I’m an Escort in an Open Marriage. Here’s What It’s Taught Me About Relationships.

When people picture an escort, they often imagine a single woman navigating the industry alone. The stigma around sex work can make relationships seem incompatible with the job—many partners simply can’t handle the idea of their loved one entertaining clients professionally. Yet here I am: a married woman who looks forward to coming home after a session, where my husband pours me a glass of Sancerre while I count my earnings.

We met online, like so many busy professionals do. I began escorting just a few months into our relationship. There are certainly pros and cons to being partnered with a sex worker, but they aren’t the dramatic ones most people assume.

I’m fully out about my work to everyone in our circle. My husband is a fintech executive in an industry that tends to be progressive, so my career isn’t a source of tension. In fact, some young software engineers find it “cool” that he’s married to a high-end escort. That said, broader societal judgment still lingers. In most social situations, we either downplay my job or steer conversations elsewhere—it makes people uncomfortable, or they bombard us with questions that take over the evening, which neither of us enjoys.
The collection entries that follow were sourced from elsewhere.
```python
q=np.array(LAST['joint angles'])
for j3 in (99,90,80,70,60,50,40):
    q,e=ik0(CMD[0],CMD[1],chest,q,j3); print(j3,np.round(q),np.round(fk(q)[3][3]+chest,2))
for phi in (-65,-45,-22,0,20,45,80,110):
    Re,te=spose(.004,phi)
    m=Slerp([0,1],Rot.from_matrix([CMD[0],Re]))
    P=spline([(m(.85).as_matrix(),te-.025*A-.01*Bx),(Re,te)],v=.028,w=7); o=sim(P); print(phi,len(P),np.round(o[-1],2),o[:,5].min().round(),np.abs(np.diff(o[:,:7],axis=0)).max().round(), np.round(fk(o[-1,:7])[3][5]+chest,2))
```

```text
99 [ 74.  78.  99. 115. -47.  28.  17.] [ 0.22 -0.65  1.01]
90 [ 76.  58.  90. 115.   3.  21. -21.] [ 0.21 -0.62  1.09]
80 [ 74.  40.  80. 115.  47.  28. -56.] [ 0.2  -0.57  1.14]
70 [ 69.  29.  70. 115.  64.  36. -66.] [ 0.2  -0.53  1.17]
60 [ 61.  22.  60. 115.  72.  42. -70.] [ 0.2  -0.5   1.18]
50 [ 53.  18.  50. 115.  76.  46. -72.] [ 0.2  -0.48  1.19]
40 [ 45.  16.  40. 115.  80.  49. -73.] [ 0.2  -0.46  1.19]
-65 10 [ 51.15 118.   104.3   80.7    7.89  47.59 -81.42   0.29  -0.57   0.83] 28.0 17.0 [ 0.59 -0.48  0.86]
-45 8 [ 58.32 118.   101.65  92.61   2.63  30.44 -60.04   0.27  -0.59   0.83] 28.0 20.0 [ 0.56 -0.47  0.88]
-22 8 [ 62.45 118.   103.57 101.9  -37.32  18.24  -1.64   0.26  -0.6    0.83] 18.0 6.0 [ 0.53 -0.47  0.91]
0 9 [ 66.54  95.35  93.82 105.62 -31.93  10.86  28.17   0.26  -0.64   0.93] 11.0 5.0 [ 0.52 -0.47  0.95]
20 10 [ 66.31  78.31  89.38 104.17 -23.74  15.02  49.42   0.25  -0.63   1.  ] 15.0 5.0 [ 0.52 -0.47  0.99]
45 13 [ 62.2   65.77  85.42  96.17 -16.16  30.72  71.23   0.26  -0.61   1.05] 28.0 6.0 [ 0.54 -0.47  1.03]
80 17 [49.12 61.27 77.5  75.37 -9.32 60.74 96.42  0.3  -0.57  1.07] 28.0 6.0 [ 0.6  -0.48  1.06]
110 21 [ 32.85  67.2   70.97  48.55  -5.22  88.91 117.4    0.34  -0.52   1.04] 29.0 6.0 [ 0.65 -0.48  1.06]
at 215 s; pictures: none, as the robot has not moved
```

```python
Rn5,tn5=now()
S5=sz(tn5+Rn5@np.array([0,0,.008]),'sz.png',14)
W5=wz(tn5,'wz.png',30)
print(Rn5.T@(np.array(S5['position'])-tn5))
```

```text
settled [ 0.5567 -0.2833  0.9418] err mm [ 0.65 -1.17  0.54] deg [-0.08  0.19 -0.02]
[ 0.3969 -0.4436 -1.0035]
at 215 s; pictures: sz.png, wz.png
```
Before escorting, I spent a decade on Wall Street. Transitioning my corporate skills to the world’s oldest profession felt like a natural pivot. With the mindset (and interests) of a stereotypical investment banker, combined with an attractive appearance, I had strong marketing material for high-end work. I speak four languages—Chinese, English, Spanish, and Arabic—I’ve traveled to over 60 countries, collect scotch, enjoy racing sports cars, and was once a competitive MMA fighter. It’s the kind of profile that appeals to a certain clientele.
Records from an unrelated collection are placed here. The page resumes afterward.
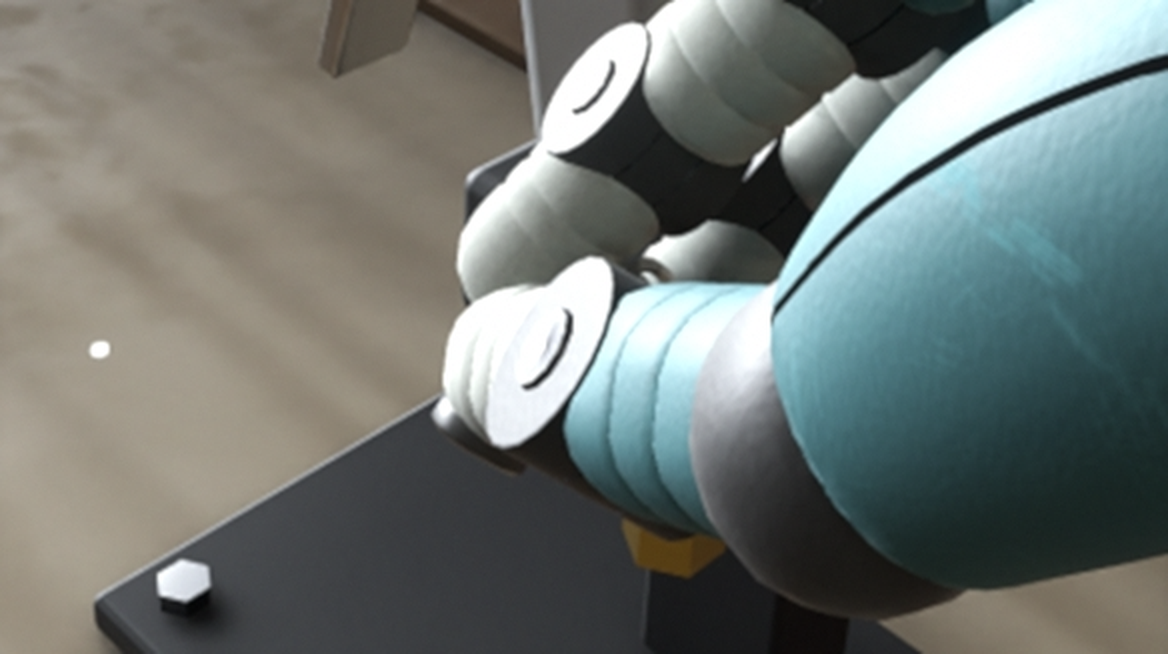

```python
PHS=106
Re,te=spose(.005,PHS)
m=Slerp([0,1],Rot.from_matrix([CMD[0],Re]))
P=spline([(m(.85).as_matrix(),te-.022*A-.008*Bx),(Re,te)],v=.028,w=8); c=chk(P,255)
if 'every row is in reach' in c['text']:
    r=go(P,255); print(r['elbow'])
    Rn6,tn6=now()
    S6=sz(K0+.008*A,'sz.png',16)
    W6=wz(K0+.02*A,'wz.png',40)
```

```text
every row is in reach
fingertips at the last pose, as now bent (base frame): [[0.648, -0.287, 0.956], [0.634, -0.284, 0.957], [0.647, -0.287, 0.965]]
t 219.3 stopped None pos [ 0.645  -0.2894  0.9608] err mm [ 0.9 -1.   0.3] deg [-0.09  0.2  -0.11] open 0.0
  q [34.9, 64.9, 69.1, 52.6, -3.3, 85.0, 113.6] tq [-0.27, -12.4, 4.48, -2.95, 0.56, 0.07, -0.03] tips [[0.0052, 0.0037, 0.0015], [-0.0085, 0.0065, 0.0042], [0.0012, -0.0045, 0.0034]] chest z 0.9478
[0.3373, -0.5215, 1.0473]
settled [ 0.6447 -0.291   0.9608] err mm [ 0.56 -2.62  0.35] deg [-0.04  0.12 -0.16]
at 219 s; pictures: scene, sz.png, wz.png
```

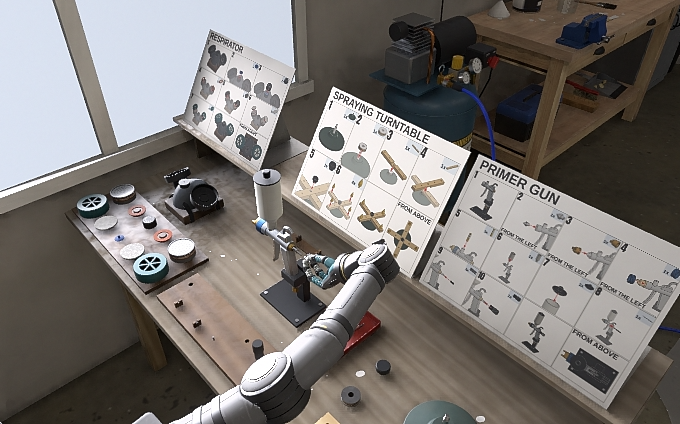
When I told my husband I was leaving finance to become an escort, his response was pragmatic: “Oh, I think you’ll be very successful at that. Do you need help with your website?” We’re both highly rational people with low sexual jealousy, which helps immensely.

My old job demanded 70-hour weeks, constant stress, and being tethered to a BlackBerry. Now I work perhaps 20 hours a week—if that—for comparable income, far less stress, and genuinely wonderful clients. My husband supports this because he loves me and wants me fulfilled in my career. Some of my colleagues have had to quit sex work when entering relationships with partners who couldn’t cope. For us, my job is just a job, no different from any other—he’s simply glad I’m happy.

A key reason our marriage thrives is that it’s non-monogamous. We’ve been open from the start; monogamy never crossed our minds as the default.

Many escorts maintain monogamous relationships, but that’s not my path. Through my work, I’ve gained profound insights into relationships, and one of the clearest is this: cheating is incredibly common, but divorce isn’t inevitable.

It’s nearly impossible for one person to fulfill every need—sexual, emotional, intellectual—for their partner forever. The person you build a family with may not share all your desires or interests. Clients often seek experiences their spouses can’t or won’t provide, not because they want to end their marriages, but because they want to preserve them. In a way, sex workers help fill gaps that keep relationships intact.

In my personal life, I have a girlfriend I met at a photoshoot a couple of years ago—she’s also a sex worker. While my husband and I prioritize our primary relationship but see others, she’s polyamorous with multiple equal-priority partners.

My husband craves variety, much like many of my clients, while I’ve mostly limited my non-work encounters to him and my girlfriend in recent years. He pursues casual dates; I spend time with her. We’ve even hired sex workers together to avoid the awkward “unicorn hunting” dynamic some couples face on apps.

Our one guiding principle: work comes first, then each other, then everyone else. We both genuinely love our careers more than anything—including each other. That said, openness doesn’t mean zero expectations. When he once stepped away during a vacation in Argentina for a long conversation with another woman, he ended up on the couch that night. Jealousy exists, but it’s not always sexual—sometimes it’s about time and attention.

People often assume non-monogamy breeds endless jealousy, but it’s more nuanced. My husband and I get more envious of each other’s professional skills than of romantic or sexual connections. He jokes that he’d love to get paid for sex like I do, but he’d never match his tech-executive salary that way. I get jealous when he effortlessly debugs my code after I’ve spent ages on a syntax error.

Monogamous people sometimes view non-monogamous couples as less committed. In reality, my husband and I feel deeply committed and in love. Because we have options, choosing each other feels deliberate—daily, even hourly. Commitment for us isn’t about excluding others; it’s about growing together while knowing what else exists.

Many monogamous couples compromise on desires when they marry, prioritizing exclusivity over fulfillment. That’s a valid choice for them. But my marriage—and the hundreds of clients I’ve met—have shown me that commitment doesn’t require monogamy.

As an escort in an open marriage, I interact with diverse people regularly, yet I still choose my husband every day. We intentionally build our life together, aware of alternatives. Our arrangement may seem unconventional, but it suits us perfectly. We’ve always been independent thinkers who make our own rules—both in our careers and in love. I wouldn’t have it any other way.